Al Gore
© Sandra Mu/Getty Al Gore

Al Gore Der Mann, der die Welt retten will

Am Amt des US-Präsidenten schrammte Al Gore knapp vorbei. Nun hat er eine neue Mission: den Menschen die Augen öffnen für die drohende Klimakatastrophe

GALA: In Washington wird gemunkelt, dass Sie 2008 ins Weiße Haus ziehen wollen. Stimmt's, Herr Gore?

Al Gore: Dass in der politischen Presselandschaft gemunkelt wird, ist absolut normal - hier wird ständig über jeden und alles spekuliert. Ich kann nur sagen: Ich habe keine Pläne, zu kandidieren.

GALA: Warum? Sitzt die Enttäuschung über die knappe Niederlage 2000 immer noch zu tief?

Al Gore: Nein, ich habe nur mittlerweile andere Wege gefunden, der Welt dienlich zu sein. Ich engagiere mich für eine neue Kampagne. Und die heißt, Amerikas Bürger und die der ganzen Welt zum Umdenken in Sachen Erderwärmung zu bewegen.

GALA: Sie wollen die Welt retten?

Al Gore: Stellen Sie sich vor, Sie gehen am Strand spazieren und finden eine Flaschenpost: "Hilfe! Es geht um Leben und Tod, egal wer diese Nachricht findet, bitte informiere die folgende Adresse." Da stellt sich doch auch niemand die Frage, ob er reagieren soll, sondern läuft sofort japsend los. Nun, die Nachricht, die ich bekommen habe, richtet sich an die Menschen dieser Welt. Es klingt zwar absurd, dass ausgerechnet dieser Hilferuf noch nicht wirklich weitergegeben wurde, aber ich werde genau das tun, immerhin steht die Zukunft unseres Planeten auf dem Spiel. Und das ist die Wahrheit, eine verdammt unbequeme sogar, die ein paar mächtige Interessengemeinschaften den Menschen vorenthalten wollen.
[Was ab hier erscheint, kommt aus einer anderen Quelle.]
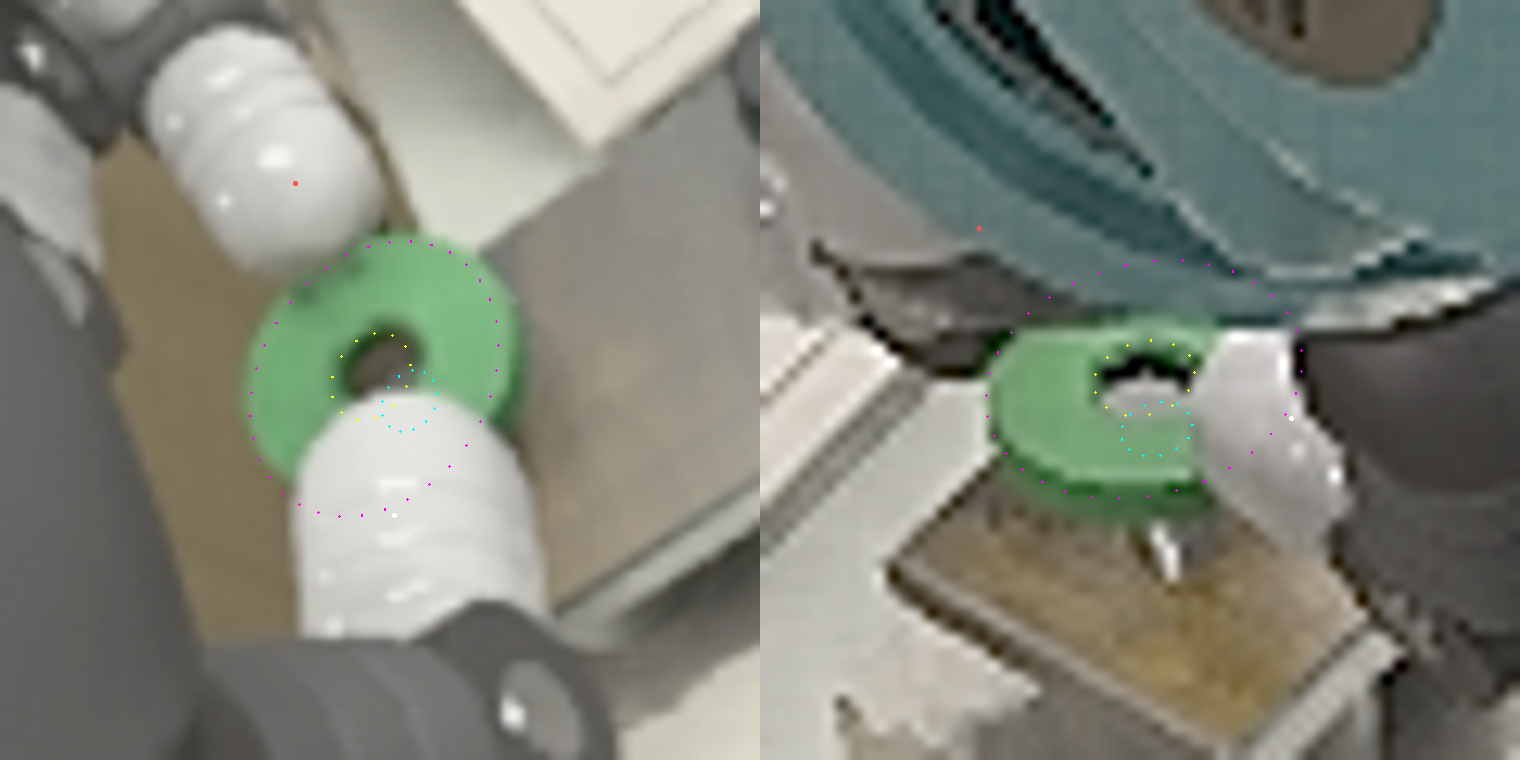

GALA: Auf wen genau spielen Sie an?

Al Gore: Erinnern Sie sich noch, als die Tabakindustrie alles dafür getan hat, um der wissenschaftlichen Erkenntnis zu trotzen und den Zusammenhang von Rauchen und Krebs zu widerlegen? So ähnlich verhält es sich heute mit dem Zusammenhang von Kohlendioxidanstieg und globaler Erwärmung. Es gibt etliche Öl-, Kohle- und Energiekonzerne, die viel Geld ausgeben, um die Bürger darüber zu täuschen. Und die Politik ist so sehr von den Lobbyisten der Öl- und Automobilindustrie lahmgelegt, dass sich in Sachen Umwelt nichts bewegt.

GALA: Deswegen wenden Sie sich direkt an die Bevölkerung?

Al Gore: Genau. So lange kein entsprechender Druck von den Wählern kommt, wird sich an der erstarrten Haltung der Regierung nichts ändern. Wer 2008 ins Weiße Haus einzieht, ist in seinem Handlungsspielraum bei der Klimapolitik von der Haltung der Menschen abhängig. Wenn die Mehrheit der Bevölkerung nicht die Dringlichkeit erkennt, werden Politiker nicht den Mut haben, schwerwiegende Schritte zu machen. Sobald allerdings die Wähler darauf drängen, die Umwelt zum Hauptaugenmerk der Politik zu machen, wird diese folgen. Das sollte zwar nicht der Gang der Dinge sein, doch genauso läuft es. Also ist meine Mission, die Menschen aufmerksam zu machen, sie zum Umdenken zu bewegen.

GALA: Denken Sie, dass es überhaupt noch eine Chance gibt, den Planeten zu retten?

Al Gore: Ja. Tatkräftige Unterstützung bekomme ich gerade von einem neuen Beteiligten, der sich in die Debatte eingeklinkt hat. Eine überaus mächtige Stimme. Ihr Name: Mutter Natur. Nehmen Sie Hurrikan Katrina - er brachte Millionen von Menschen zum Umdenken. Über die Vorhersagen der Wissenschaft denken viele jetzt anders. Die hat schließlich schon lange erwiesen, dass Hurrikans immer häufiger und stärker auftreten, je stärker sich die Erde aufheizt. Denken Sie zudem an all die Küstenstädte und Länder, die durch Polarschmelze und ansteigende Meeresspiegel von verheerenden Überschwemmungen bedroht sind. Katastrophal!